AVIsynth can do it easily, but it sounds as though you don't want to do that. It will preserve the maximum quality.

An alternate is to do the Horizontal resize only (keep the vertical the same). Then do a vertical Crop to the correct size. This will bugger the aspect ratio, so a Crop all round may suit better.

If you can get Premiere to do it (I was using v5) then let us know!

Edit: I use three apps - Premiere, AVIsynth & VirtualDub, as they can all do things the others can't. Once I got used to using 3 apps, it has improved the quality and timeliness of my editing considerably. Bit of a learning curve though.

808state
7th April 2004, 10:34
Thanx for the help, I am going to give AVIsynth a try tomorrow!

mustardman
8th April 2004, 05:08
Whoops! Sorry - I should have read your post more carefully, at least the title!

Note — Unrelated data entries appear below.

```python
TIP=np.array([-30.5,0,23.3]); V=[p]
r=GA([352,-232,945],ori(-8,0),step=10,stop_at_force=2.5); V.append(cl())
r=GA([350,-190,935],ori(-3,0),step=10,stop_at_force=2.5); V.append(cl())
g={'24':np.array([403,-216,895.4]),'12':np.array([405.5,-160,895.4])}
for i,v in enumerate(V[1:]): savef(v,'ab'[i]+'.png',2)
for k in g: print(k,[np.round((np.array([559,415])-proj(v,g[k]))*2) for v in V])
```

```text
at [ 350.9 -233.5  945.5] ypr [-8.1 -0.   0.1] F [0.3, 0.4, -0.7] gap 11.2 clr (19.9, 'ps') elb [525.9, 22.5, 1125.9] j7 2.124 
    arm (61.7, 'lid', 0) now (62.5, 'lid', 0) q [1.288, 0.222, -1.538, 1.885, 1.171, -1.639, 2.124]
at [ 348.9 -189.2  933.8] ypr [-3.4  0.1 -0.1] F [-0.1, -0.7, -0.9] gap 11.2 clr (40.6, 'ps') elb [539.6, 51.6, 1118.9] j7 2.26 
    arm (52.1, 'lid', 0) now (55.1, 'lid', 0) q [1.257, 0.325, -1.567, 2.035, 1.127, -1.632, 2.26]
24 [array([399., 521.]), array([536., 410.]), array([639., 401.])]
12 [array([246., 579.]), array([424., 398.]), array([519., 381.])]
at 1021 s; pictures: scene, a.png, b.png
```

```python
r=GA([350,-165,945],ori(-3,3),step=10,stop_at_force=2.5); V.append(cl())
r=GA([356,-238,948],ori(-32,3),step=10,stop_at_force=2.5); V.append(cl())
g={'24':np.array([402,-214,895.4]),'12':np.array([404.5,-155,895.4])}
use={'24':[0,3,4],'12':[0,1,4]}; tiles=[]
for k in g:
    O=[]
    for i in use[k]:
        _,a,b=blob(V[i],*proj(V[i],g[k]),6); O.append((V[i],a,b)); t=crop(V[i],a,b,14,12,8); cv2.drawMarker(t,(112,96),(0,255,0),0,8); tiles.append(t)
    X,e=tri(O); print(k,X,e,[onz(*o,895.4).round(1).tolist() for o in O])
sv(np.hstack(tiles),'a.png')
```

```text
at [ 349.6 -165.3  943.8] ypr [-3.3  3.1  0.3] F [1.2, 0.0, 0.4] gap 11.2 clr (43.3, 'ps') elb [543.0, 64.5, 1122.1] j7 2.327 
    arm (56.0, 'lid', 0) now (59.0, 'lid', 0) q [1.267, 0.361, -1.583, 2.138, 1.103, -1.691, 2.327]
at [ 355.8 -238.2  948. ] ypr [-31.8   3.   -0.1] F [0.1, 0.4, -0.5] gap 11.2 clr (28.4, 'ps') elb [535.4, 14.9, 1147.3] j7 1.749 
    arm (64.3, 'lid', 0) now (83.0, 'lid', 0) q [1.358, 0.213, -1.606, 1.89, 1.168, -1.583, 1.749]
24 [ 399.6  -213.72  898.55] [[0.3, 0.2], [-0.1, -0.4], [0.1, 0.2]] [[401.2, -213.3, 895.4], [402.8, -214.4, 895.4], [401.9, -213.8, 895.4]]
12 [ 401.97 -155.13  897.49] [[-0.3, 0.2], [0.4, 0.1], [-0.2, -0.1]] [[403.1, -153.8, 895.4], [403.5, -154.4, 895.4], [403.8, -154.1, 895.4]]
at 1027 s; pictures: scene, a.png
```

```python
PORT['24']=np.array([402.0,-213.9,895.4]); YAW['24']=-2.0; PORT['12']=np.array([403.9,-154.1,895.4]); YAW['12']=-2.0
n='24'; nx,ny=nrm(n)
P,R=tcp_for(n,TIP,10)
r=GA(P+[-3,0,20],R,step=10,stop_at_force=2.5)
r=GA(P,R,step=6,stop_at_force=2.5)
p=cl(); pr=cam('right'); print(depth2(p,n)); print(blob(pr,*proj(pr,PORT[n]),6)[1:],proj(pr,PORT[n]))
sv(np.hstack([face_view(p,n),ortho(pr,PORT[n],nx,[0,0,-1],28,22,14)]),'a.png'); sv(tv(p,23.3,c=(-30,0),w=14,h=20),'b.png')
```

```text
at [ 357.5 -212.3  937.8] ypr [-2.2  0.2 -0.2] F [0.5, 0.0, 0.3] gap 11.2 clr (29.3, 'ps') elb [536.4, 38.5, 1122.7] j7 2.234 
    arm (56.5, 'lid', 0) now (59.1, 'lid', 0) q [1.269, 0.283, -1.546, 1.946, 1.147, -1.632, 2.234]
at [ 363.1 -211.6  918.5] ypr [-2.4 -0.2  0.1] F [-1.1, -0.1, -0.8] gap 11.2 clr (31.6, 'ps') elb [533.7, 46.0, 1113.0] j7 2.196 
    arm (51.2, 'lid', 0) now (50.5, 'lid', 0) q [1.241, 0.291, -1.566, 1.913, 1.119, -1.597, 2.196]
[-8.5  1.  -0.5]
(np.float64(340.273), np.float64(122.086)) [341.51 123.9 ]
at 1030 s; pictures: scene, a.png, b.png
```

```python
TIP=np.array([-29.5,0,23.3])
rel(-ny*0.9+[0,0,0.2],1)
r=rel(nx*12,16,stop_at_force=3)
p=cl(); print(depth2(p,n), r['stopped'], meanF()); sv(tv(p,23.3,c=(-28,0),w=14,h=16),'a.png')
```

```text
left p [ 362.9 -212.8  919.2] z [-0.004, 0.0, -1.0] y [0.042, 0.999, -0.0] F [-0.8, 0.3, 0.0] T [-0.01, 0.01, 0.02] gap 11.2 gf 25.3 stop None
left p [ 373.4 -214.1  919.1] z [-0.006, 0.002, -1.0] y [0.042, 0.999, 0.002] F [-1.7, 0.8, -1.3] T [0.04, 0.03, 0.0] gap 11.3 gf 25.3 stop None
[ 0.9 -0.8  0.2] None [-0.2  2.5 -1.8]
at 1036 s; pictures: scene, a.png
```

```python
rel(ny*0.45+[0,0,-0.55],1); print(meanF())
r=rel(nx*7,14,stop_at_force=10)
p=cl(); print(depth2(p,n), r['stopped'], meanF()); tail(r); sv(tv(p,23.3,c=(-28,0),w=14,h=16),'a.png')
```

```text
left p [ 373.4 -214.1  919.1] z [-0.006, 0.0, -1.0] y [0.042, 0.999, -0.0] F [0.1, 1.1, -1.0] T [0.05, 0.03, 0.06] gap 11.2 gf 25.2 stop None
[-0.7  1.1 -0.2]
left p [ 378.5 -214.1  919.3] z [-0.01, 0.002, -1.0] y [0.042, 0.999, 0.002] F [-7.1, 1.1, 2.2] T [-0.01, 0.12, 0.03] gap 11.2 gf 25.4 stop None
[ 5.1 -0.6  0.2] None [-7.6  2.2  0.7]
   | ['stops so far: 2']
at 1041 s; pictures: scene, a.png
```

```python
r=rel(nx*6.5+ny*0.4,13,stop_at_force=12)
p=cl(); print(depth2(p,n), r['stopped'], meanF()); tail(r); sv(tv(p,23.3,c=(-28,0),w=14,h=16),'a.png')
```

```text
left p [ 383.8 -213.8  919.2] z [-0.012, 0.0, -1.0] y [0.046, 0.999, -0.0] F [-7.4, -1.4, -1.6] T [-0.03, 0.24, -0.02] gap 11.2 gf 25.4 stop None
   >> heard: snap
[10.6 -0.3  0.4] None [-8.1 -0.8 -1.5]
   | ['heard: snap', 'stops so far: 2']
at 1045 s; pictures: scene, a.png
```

I come from PAL land, so my native vertical resolution is 576, whereas your NTSC is 480. You don't have to do anything special with AVIsynth, since the vertical resolution is not changing - only the horizontal.

I beleive the answer may be to tell Premiere "better quality" under one of the resize settings. I had the same problem resizing from 768 to 720 (horiz). I don't know where this setting is burried, but it is there somewhere (at least in the older versions).

Also, would you be better sticking to 720 as you are using a DV codec? I thought it would internally rescale to 720 before compression anyway (?). Just asking!